Program Solicitation: NSF 20-512
Letter of Intent Due Dates (required): December 20, 2019
Full Proposal Deadline: February 6, 2020
Understanding the Rules of Life (URoL): Predicting Phenotype is one of NSF’s 10 Big Ideas and is focused on predicting the set of observable characteristics (phenotype) from the genetic makeup of the individual and the nature of its environment. The development of new research tools has revolutionized our ability to manipulate and investigate the genome and to measure multiple aspects of biological, physical, and social environments. The opportunity now is to assimilate this new information into causal, mechanistic, and/or predictive relationships among the genomic and epigenetic makeup, the environmental experience, and the phenotypic characteristics of biological systems. These relationships are the basis for the Rules of Life – the theoretical constructs that explain and predict the characteristics of living systems, from molecular and sub-cellular components, to cells, whole organisms, communities and biomes.
Successful projects of the URoL:Epigenetics Program are expected to use complementary, interdisciplinary approaches to investigate how epigenetic phenomena lead to emergent properties that explain the fundamental behavior of living systems. Ultimately, successful projects should identify general principles (“rules”) that underlie biological phenomena within or across scales of size, complexity (e.g., molecular, cellular, organismal, population) and time (from sub-second to geologic) in taxa from anywhere within the tree of life, including humans. URoL:Epigenetics projects must integrate perspectives and research approaches from more than one research discipline (e.g., biology, chemistry, computer science, engineering, geology, mathematics, physics, social and behavioral sciences). The interdisciplinary scope of URoL:Epigenetics projects also provides unique training and outreach possibilities to train the next generation of scientists in a diversity of approaches and to engage society more generally.

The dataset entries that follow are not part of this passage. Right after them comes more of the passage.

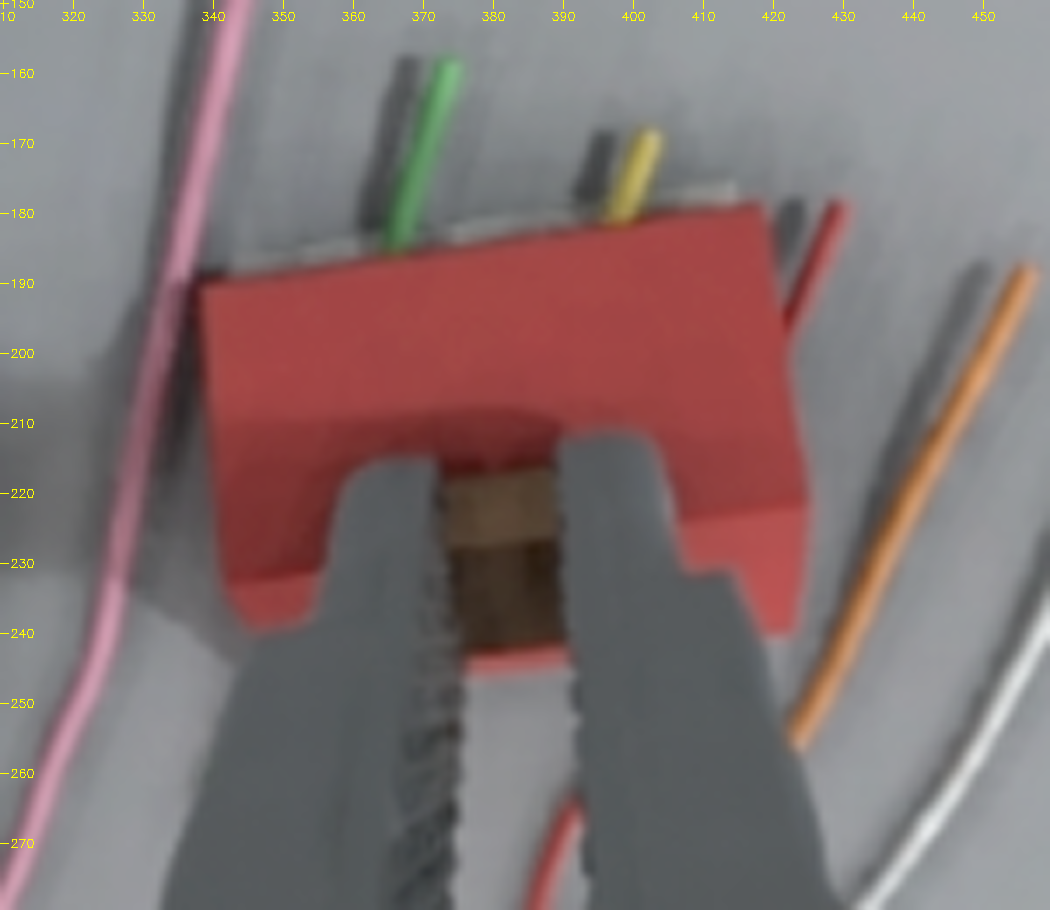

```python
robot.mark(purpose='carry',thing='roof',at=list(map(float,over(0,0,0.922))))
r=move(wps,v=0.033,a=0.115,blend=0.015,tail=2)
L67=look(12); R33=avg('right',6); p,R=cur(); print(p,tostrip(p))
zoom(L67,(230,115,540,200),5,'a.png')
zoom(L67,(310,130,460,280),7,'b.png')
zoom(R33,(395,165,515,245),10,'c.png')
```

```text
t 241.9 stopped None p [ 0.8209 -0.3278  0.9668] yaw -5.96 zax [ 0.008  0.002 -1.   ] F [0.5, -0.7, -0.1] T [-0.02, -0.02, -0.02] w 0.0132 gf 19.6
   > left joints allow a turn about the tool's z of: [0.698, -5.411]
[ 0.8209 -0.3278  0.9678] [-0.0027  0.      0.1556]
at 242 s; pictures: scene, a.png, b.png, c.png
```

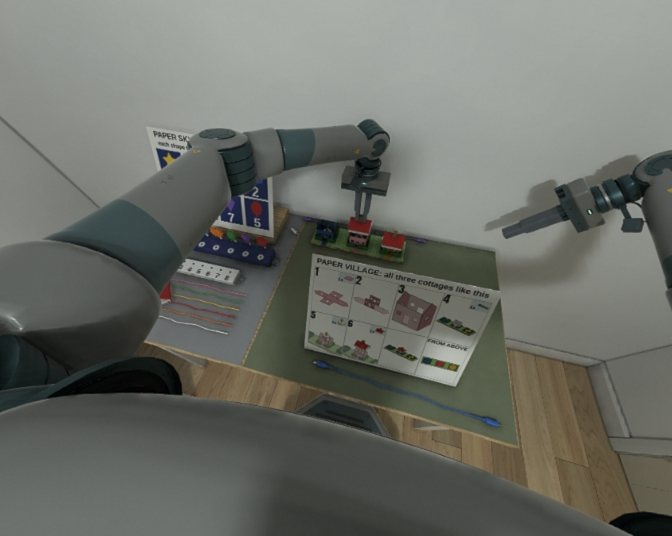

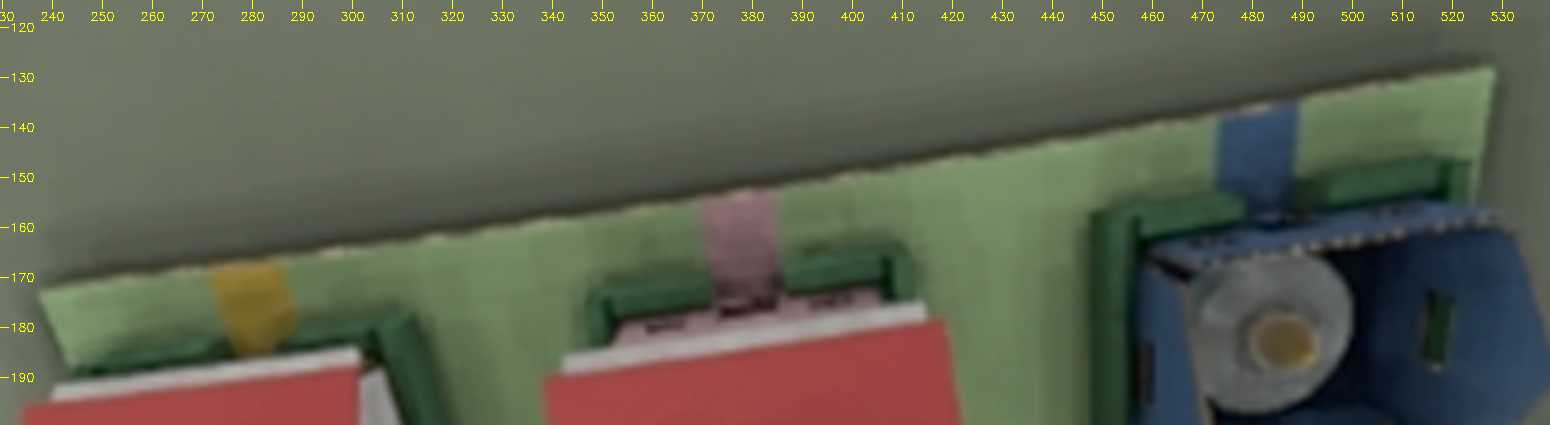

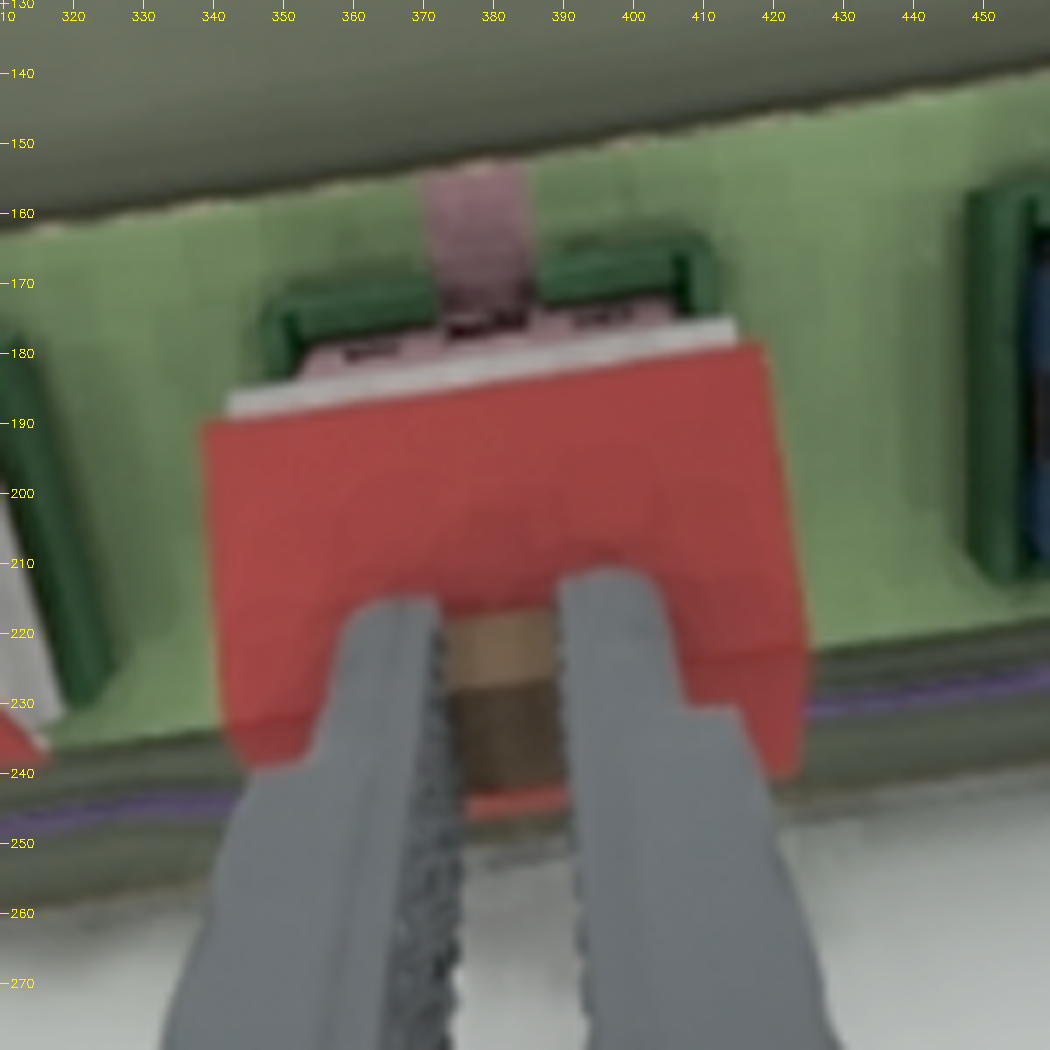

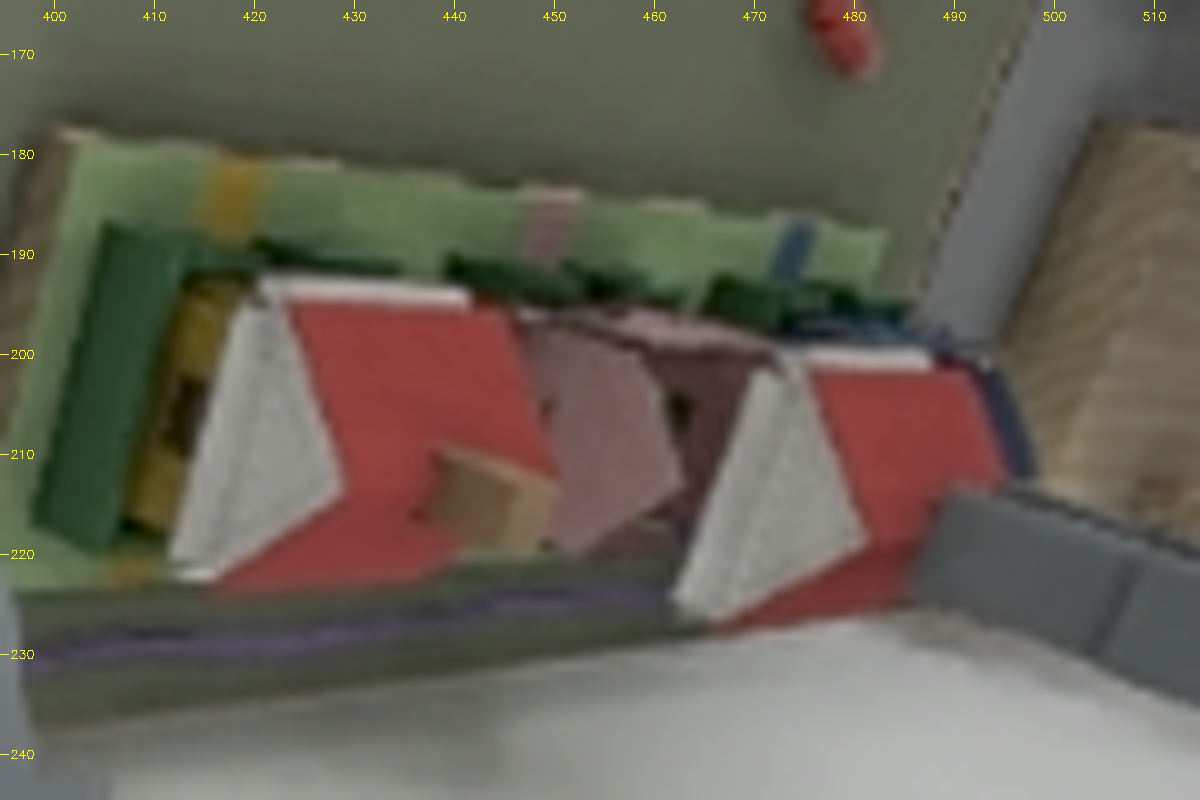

The URoL:Epigenetics Program offers two submission tracks: Track 1 – for projects with a total budget of up to $500,000 and an award duration of up to 3 years, and Track 2 – for projects with a total budget of up to $3,000,000 and award duration of up to 5 years.
The URoL:Epigenetics Program includes participation from the Directorates for Biological Sciences (BIO), Computer and Information Science and Engineering (CISE), Education and Human Resources (EHR), Engineering (ENG), Geosciences (GEO), Mathematical and Physical Sciences (MPS), Social, Behavioral, and Economic Sciences (SBE), and the Office of Integrative Activities (OIA) at the National Science Foundation. The goals of the program are to foster crosscutting, interdisciplinary research on the epigenetic regulation of organismal phenotypes that integrates perspectives and research approaches from more than one of these directorates. This program aims to support projects that would not traditionally be supported through regular core programs of the participating directorates and offices. To that end, all proposals submitted to this program should identify two or more diverse and complementary disciplines involved, and how the project integrates them via interdisciplinary approaches.
Appropriate approaches for URoL:Epigenetics projects include, but are not limited to:
- The use of cellular engineering and physical-chemical approaches to manipulate molecular and cellular components to understand cellular and organismal responses to environmental change;
- Investigation of physical, and chemical interactions that underlie epigenetic changes in the structure, packing, function, and dynamics of DNA, RNA and proteins;
- Development/ application of artificial intelligence to identify patterns that reveal the underlying principles to explain how environmental influences on the epigenome lead to phenotypic outcomes;
- Leveraging of existing experimental, observational or survey datasets to model or analyze relationships among environment, epigenetic processes, and phenotype, including across populations, species, or ecosystems;
- The use of interdisciplinary biological, mathematical, computational, social and behavioral science methods to predict relationships among epigenetic mechanisms; physical, physiological and behavioral phenotypes; physical, social and built environments; and emergent properties at organismal and supra-organismal levels.